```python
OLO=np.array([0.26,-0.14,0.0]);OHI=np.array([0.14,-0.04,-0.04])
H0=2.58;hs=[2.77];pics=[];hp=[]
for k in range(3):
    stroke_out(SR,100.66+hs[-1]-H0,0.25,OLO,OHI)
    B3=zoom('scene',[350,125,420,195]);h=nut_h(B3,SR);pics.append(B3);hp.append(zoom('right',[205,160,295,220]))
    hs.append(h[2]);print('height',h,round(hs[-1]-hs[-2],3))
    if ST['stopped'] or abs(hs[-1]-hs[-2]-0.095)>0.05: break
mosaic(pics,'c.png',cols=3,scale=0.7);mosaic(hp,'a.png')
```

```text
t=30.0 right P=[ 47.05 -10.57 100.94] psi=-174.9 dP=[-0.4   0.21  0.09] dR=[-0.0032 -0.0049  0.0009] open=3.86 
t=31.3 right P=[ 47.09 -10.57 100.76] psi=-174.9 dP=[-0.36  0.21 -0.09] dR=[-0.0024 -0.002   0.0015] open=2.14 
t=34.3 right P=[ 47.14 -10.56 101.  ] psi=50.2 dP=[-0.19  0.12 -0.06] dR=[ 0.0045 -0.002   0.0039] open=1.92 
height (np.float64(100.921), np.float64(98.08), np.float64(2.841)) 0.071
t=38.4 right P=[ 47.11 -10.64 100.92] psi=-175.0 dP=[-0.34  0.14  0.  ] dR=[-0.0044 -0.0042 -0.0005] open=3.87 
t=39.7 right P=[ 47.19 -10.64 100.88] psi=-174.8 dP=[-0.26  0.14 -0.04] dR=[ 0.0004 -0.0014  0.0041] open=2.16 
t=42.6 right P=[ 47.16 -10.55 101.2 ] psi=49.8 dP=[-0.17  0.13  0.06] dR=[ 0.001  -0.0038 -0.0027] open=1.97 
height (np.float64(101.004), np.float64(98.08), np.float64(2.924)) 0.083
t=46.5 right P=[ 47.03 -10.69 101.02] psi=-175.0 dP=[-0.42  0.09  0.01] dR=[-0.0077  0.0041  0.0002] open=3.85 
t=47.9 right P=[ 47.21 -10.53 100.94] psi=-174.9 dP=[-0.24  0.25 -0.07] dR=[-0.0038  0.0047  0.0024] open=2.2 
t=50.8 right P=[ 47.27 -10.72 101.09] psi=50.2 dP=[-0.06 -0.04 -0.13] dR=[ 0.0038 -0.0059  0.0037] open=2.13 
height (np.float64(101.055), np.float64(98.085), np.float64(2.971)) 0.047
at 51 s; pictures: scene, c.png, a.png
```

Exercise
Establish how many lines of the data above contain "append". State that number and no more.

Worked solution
2